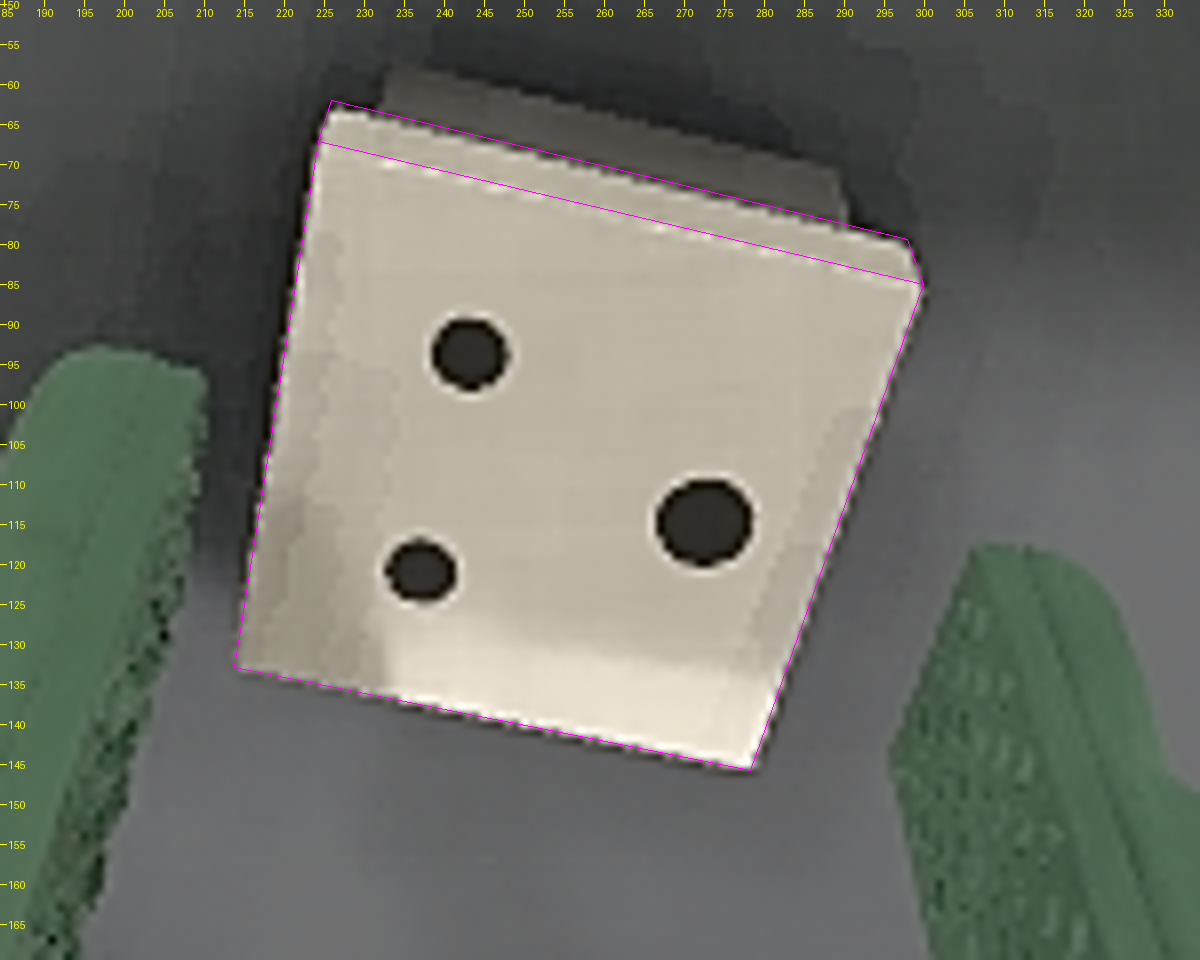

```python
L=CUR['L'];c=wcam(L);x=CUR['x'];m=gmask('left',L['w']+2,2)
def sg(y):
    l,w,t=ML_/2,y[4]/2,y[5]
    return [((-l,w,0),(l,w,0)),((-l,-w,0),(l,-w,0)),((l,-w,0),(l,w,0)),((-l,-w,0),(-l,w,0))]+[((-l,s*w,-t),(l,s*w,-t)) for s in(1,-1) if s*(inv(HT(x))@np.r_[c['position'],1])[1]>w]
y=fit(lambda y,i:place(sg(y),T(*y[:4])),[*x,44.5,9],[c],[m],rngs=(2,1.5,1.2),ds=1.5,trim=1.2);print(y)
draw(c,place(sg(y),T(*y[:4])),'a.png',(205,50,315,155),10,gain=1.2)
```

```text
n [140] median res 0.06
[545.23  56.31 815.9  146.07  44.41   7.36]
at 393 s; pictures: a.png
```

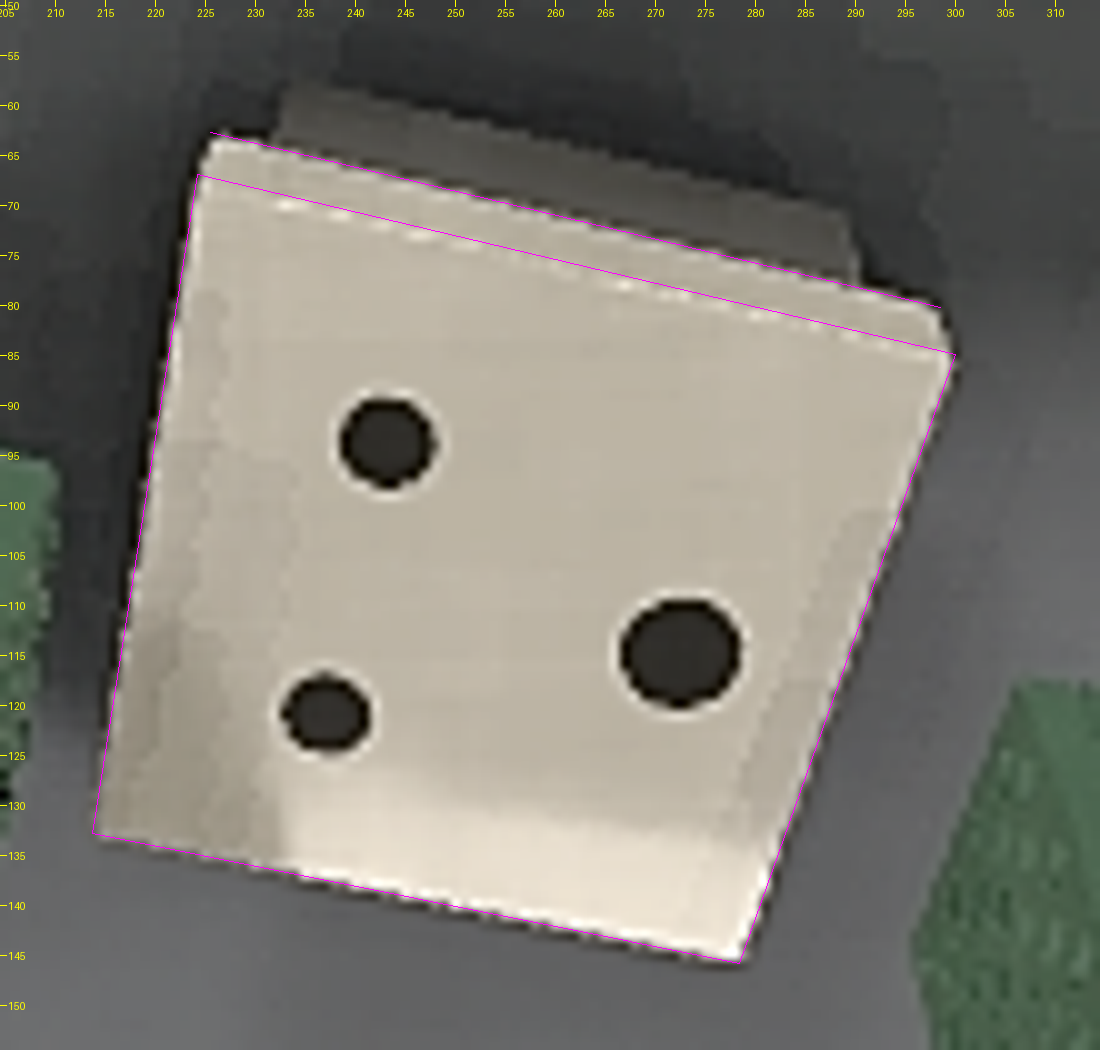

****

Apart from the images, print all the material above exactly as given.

```python
L=CUR['L'];c=wcam(L);x=CUR['x'];m=gmask('left',L['w']+2,2)
def sg(y):
    l,w,t=ML_/2,y[4]/2,y[5]
    return [((-l,w,0),(l,w,0)),((-l,-w,0),(l,-w,0)),((l,-w,0),(l,w,0)),((-l,-w,0),(-l,w,0))]+[((-l,s*w,-t),(l,s*w,-t)) for s in(1,-1) if s*(inv(HT(x))@np.r_[c['position'],1])[1]>w]
y=fit(lambda y,i:place(sg(y),T(*y[:4])),[*x,44.5,9],[c],[m],rngs=(2,1.5,1.2),ds=1.5,trim=1.2);print(y)
draw(c,place(sg(y),T(*y[:4])),'a.png',(205,50,315,155),10,gain=1.2)
```

```text
n [140] median res 0.06
[545.23  56.31 815.9  146.07  44.41   7.36]
at 393 s; pictures: a.png
```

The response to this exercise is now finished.